Airborne molecules can emit unique and subtle electromagnetic infrared “colors” as coherent, low-intensity, laser-like radiation. “The word laser refers to light because visible light lasers are the ones most commonly used by man. It is far easier, however, to lase molecules that have absorption bands in the infrared portion of the spectrum, and, as a matter of fact, there are far more possibilities for lasing infrared than visible radiation. This is true because it is easier to stimulate low-energy wavelengths than high-energy ones. X-ray and UV lasing require extremely high-energy pumping sources, whereas infrared usually requires only visible or near-UV pumping radiation...Scent, in my mind, is a fleeting-floating world of vapors that luminesce in many, many different infrared colors and can be amplified and collected by a scent organ such as the insect antenna. The antenna sensilla are tuned as a resonating system to these infrared frequencies. Accordingly, I coined the term “maser-like frequencies” for the scent infrared colors that we could not detect until the early 70s.”[2]

The antennae of the saturnid moth. Micrometer sensilla arrays, not visible in this photograph, cover the spines of the antennae and act as electromagnetic waveguides. Image Credit: Elizabeth A. Sellers, NBII Catalogue.

So, how do insects receive these frequencies? Oscillating gas molecules, be they pheromones or other organic scent molecules, disperse through the atmosphere and accumulate on or near the insect antennae (which have a static electric charge due to their waxy covering), transmitting their specific infrared frequencies down the sensilla antennae/waveguides. The frequency of the emitted infrared changes depending on the concentration and temperature of the gas (which cools as it disperses), thereby giving information about direction and distance to the emitting source, whether that source is a plant, a rotting carcass, or potential mate. Apparently, insects are also able to modulate the incoming frequencies through the beating of their wings and the attendant vibration of their antennae, and their constant rubbing of legs and antennae serve to improve their receptivity to the infrared frequencies, by clearing away debris and water moisture.

The implications of Callahan’s work for pest control, especially for agriculturally vulnerable places like Africa, are enormous.
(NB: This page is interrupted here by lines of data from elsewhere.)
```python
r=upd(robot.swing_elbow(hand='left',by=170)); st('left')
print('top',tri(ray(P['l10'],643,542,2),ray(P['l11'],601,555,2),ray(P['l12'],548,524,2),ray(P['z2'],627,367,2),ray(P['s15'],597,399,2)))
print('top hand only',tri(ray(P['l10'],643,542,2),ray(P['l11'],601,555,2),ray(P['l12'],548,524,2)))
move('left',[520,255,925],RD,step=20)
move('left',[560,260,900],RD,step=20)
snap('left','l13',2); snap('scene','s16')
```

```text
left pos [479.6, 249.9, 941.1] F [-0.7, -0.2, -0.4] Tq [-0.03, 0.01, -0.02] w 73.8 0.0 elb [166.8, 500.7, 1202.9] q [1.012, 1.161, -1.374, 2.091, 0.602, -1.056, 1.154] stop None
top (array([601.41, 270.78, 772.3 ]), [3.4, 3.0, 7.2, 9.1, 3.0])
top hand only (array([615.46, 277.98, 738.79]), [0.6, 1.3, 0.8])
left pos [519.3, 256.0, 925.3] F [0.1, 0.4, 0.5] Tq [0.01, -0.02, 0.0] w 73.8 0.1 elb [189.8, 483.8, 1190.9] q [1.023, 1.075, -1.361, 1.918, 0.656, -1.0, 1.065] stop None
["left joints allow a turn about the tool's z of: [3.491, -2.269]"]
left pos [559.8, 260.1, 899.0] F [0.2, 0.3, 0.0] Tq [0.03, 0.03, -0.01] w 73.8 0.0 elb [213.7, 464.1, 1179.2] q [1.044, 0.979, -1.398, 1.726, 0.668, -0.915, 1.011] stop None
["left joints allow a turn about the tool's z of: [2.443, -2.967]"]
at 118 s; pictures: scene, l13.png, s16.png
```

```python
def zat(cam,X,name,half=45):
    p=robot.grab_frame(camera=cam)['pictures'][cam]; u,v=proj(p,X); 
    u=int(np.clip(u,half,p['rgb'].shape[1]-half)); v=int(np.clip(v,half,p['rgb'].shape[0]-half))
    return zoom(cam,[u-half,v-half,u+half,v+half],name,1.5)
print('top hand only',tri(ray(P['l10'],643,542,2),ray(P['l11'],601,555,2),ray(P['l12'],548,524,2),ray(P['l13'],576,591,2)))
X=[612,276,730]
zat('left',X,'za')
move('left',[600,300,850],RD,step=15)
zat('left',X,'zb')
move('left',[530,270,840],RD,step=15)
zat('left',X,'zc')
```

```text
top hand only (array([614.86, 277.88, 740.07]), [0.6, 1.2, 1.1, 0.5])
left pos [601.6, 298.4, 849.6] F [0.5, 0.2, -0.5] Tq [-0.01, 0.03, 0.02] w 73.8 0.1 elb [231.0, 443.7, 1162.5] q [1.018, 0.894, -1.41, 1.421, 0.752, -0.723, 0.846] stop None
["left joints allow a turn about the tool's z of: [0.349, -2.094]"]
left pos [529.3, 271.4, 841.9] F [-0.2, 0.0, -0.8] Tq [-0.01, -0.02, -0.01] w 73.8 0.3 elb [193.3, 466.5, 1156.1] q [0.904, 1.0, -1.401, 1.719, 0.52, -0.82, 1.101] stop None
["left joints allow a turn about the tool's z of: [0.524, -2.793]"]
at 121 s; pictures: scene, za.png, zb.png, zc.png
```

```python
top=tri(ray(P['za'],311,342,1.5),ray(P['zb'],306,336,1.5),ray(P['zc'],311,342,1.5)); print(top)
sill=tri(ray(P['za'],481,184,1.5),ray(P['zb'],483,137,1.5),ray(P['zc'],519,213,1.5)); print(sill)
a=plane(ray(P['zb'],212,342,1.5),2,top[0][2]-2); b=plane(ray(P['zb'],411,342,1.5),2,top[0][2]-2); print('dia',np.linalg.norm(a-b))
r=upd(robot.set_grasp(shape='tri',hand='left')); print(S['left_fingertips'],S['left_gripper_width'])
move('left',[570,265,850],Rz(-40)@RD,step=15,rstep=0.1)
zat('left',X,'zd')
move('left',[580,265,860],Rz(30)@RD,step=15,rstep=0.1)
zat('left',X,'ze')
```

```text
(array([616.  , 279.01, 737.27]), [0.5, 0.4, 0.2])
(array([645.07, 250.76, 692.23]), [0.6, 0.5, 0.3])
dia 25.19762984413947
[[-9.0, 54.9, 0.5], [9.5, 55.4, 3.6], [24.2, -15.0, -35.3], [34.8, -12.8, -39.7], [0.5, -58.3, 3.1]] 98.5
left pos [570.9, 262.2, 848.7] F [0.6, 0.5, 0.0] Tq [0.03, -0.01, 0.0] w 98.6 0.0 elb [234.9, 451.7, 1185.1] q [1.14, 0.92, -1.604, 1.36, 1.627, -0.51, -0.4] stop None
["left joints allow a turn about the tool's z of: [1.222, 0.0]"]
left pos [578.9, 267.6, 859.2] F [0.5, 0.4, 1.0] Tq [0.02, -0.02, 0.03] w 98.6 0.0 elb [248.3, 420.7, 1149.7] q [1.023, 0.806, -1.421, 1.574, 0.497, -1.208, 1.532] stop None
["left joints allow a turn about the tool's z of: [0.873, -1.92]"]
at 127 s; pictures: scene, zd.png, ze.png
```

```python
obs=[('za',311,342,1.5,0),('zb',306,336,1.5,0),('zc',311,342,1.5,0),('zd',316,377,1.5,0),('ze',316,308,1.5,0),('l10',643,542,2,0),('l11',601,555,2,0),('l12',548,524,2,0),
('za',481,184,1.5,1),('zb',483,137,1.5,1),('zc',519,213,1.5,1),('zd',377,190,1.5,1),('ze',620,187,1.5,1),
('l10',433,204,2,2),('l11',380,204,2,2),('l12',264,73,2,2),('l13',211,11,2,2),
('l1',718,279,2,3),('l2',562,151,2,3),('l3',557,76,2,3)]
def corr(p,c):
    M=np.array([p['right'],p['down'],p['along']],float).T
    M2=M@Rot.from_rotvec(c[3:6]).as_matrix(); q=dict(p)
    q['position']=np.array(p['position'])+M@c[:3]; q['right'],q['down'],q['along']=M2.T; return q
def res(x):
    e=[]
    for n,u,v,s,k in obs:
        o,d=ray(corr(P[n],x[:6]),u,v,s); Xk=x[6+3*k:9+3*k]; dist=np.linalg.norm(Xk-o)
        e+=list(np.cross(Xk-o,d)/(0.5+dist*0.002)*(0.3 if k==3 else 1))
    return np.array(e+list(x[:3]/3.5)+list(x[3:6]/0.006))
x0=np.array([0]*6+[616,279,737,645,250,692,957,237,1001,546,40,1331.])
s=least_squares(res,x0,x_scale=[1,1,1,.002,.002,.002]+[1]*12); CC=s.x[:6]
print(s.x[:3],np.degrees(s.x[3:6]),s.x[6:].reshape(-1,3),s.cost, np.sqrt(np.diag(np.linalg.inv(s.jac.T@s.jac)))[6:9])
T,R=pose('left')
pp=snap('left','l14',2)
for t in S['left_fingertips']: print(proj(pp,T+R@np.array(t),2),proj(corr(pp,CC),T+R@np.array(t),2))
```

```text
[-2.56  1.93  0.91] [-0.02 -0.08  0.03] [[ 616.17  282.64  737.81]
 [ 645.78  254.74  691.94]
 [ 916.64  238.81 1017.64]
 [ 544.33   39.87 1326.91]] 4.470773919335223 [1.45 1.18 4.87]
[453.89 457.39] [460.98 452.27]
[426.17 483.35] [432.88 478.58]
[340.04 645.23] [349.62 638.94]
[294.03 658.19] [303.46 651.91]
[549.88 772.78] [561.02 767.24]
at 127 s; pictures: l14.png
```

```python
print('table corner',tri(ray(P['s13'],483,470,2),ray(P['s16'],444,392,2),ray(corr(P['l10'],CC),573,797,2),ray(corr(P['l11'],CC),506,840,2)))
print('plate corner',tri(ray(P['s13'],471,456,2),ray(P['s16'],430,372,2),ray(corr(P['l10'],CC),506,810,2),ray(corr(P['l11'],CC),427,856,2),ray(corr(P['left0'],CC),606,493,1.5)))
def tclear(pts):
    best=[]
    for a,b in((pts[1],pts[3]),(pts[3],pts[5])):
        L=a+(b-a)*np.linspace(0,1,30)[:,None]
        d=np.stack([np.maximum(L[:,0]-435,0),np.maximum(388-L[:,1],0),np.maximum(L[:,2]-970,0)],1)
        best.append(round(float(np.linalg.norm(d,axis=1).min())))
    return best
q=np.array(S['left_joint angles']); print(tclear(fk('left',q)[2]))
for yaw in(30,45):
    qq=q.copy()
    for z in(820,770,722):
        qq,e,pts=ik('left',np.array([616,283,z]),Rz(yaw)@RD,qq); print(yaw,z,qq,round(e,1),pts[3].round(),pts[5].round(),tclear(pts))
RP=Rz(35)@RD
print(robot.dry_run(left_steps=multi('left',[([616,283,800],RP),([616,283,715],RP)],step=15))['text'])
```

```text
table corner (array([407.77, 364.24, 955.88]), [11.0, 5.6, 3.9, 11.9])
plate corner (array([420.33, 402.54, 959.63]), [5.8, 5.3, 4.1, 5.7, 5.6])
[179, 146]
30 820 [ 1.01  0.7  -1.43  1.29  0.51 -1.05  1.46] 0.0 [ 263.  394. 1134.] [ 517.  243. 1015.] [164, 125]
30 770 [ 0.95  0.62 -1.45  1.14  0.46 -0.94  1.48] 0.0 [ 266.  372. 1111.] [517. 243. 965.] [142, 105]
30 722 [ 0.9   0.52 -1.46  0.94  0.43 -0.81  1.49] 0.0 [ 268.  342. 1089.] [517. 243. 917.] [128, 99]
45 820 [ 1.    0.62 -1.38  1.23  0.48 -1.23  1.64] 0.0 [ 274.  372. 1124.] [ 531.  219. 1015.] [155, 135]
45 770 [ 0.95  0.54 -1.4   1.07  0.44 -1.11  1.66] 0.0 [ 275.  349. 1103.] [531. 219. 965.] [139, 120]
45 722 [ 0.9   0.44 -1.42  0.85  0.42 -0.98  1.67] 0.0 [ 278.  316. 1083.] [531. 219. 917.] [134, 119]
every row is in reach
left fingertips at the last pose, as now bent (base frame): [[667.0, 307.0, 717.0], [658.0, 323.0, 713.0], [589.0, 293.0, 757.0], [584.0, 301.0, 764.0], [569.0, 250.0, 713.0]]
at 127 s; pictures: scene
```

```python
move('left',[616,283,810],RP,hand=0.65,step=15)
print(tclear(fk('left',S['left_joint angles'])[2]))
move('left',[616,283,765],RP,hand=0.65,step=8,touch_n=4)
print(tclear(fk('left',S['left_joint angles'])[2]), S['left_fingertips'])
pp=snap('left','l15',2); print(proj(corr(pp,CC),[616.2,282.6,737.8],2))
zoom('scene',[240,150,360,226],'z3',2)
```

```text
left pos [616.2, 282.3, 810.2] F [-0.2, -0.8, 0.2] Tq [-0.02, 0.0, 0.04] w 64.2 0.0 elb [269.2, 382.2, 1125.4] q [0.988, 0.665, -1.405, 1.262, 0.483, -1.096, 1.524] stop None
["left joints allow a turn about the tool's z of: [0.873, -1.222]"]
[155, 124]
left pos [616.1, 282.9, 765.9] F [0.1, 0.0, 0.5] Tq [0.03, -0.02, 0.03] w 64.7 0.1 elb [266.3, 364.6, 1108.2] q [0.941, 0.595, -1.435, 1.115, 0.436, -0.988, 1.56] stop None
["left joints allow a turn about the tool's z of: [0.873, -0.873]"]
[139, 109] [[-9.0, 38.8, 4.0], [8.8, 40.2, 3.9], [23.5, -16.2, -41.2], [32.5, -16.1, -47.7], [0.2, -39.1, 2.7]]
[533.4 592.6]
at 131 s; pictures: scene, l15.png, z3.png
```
But so too the potential for advancing our understanding of the fundamental nature of electromagnetic radiation itself. For, while there is a close analogy between the man-made antennae used in electronic communication and those utilized in the insect world, the direct comparison extends only so far, given that living organisms are not simple tuned circuits. Further work on the interaction of infrared and other radiation with specifically biological processes will revolutionize our understanding of such radiative phenomena, which are currently defined solely according to measurements by abiotic instruments. However, Callahan’s discoveries already point to a partial reconciliation of “chemical” and “electromagnetic” effects, showing that the distinction—as in the case of scents—may not be as sharp as normally assumed.


1.) Callahan, Philip S., Tuning into Nature, Acres 1974

2.) Callahan, Philip S., Exploring the Spectrum, Acres 1994

3.) Callahan, Philip S., “Insects and the Battle of the Beams,” Fusion Magazine, Septemper-October 1985, pp. 27-37.